The blue arc was mesmerising…….the smoke from the melting flux on the electrode filling my senses.  I was once again in my own world, listening to the gleeful crackling of electricity as I carefully married the two pieces of steel together, gritting my teeth when an errant spark found its way inside my overalls.

Those of you that have welded for long periods in claustrophobic spaces will know the feeling…….isolation and some level of apprehension of not knowing what was happening outside of your private bit of space.  You could hear the noises of a heavy workshop all around you but never really knew if they were about to impact your domain.  In many ways you had to trust the men around you.


What I found really annoying was when some clever asshole gave me a shove to get my attention while I was doing my very best to put down the perfect bead of molten metal.  That’s exactly what happened next and I swore into my welding helmet.  I broke the arc, executed a well-practiced 180 pirouette while lifting my visor, and ensured the red-hot tip of the electrode made contact with clever assholes skin.  The resulting smell of burning flesh and a curse indicated I had been successful.

I made a half-hearted apology to the man with a burnt arm as he informed me sullenly that Titch Tyzack, the Welding Foreman, wanted to see me.  As I made my way across the dozens of railway lines, inspection pits and other ambush spots that inhabit a major railway repair workshop floor, I wondered what my sins was this time.  I couldn’t think of anything.

As I remember him, Titch Tyzack was a true gentleman.  He was not a very big man, had a good heart and always treated me fairly no matter what I had done.  As I climbed the stairs to his office in the Welding Shop I decided that while I was here I may as well ask him for some of the new oxy-acetyline guages I had seen floating around.  Mine were knackered and this was an opportunity to get some shiny new kit.

As it was I would not be needing any welding kit for quite a while.

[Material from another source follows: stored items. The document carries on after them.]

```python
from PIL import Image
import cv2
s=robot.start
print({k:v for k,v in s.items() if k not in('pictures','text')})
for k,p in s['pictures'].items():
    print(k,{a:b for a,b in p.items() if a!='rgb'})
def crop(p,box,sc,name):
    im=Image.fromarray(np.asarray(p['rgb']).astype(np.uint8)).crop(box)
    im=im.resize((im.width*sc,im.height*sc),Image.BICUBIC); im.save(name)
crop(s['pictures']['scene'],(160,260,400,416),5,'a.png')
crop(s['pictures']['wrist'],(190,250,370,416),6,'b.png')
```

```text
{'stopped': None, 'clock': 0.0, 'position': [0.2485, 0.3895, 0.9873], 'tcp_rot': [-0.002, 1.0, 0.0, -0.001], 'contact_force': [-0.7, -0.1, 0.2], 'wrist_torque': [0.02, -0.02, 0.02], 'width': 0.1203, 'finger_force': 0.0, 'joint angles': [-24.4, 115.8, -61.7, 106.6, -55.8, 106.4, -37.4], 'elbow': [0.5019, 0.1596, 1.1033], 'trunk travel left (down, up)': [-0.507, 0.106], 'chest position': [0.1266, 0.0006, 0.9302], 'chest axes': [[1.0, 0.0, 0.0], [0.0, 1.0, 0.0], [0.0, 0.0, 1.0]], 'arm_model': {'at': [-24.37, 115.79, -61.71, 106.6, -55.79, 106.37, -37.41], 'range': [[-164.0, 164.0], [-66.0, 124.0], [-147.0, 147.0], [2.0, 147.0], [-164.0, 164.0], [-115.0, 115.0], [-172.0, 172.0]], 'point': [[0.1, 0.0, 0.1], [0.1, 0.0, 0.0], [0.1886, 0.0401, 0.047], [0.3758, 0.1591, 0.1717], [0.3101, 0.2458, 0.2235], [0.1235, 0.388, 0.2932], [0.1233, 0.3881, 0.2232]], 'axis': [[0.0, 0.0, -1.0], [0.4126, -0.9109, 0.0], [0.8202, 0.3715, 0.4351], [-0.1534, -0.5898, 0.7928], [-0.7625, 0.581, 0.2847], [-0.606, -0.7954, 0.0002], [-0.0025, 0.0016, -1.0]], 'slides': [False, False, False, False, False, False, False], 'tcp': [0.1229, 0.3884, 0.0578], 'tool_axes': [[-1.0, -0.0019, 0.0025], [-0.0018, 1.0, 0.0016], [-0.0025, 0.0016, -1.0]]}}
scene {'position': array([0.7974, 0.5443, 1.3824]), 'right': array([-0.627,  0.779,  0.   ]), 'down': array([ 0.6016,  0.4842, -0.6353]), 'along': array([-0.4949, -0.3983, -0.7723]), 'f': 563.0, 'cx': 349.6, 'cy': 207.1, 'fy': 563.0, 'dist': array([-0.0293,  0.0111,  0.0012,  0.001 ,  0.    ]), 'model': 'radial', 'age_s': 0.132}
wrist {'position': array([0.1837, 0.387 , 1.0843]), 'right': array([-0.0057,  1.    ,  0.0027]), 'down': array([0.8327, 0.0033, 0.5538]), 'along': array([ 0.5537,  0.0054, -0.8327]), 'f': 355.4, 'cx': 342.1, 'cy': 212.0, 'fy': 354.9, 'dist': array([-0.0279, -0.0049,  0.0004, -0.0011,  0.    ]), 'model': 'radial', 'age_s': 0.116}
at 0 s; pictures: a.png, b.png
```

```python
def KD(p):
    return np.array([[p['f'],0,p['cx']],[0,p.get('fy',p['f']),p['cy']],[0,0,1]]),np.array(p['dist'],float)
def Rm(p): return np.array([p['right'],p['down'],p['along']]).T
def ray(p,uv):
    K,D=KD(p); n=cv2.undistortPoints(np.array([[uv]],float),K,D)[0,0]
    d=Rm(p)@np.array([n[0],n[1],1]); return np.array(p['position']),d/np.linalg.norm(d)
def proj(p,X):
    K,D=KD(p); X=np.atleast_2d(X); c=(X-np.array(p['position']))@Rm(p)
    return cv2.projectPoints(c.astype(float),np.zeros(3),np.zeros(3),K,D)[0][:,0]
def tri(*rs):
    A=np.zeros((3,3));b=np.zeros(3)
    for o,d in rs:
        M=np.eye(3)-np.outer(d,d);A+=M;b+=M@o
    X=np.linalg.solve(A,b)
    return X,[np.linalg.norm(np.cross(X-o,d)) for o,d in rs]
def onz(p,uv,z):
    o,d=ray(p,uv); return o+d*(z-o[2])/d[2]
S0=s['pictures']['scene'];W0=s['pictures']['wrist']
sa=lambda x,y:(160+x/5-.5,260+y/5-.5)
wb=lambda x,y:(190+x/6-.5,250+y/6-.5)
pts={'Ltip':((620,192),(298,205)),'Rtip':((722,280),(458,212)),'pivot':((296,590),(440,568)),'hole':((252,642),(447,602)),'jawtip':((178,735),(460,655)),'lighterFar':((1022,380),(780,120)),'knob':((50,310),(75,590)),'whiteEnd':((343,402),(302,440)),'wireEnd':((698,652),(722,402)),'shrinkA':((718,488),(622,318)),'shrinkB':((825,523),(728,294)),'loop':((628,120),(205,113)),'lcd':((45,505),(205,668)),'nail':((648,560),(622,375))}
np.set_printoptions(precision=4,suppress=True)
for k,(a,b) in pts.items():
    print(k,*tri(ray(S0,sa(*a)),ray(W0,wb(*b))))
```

Titch had called me over to let me know I was to report to Brady Barracks that evening for a briefing and that he was giving me the rest of the day off to sort my things out.  He knew more but wasn’t saying anything else.  Without any further ado I went back to my workplace, and told my assistant to switch off all the kit and lock everything away.

The last thing to do before leaving was to let my journeyman know I was on my way.  The two of us sat down outside of the Wagon Shop, next to the locomotive graveyard and had a smoke and cup of tea.   It was a sad, lonely place and somehow I wanted to be on my way as quickly as I could.

Rhodesia Railways locomotive graveyard, Bulawayo

Rhodesia Railways locomotive graveyard, Bulawayo

There was not much more to say…..I stood up indicating I was ready to go.  We shook hands, said our goodbyes and I was on my way.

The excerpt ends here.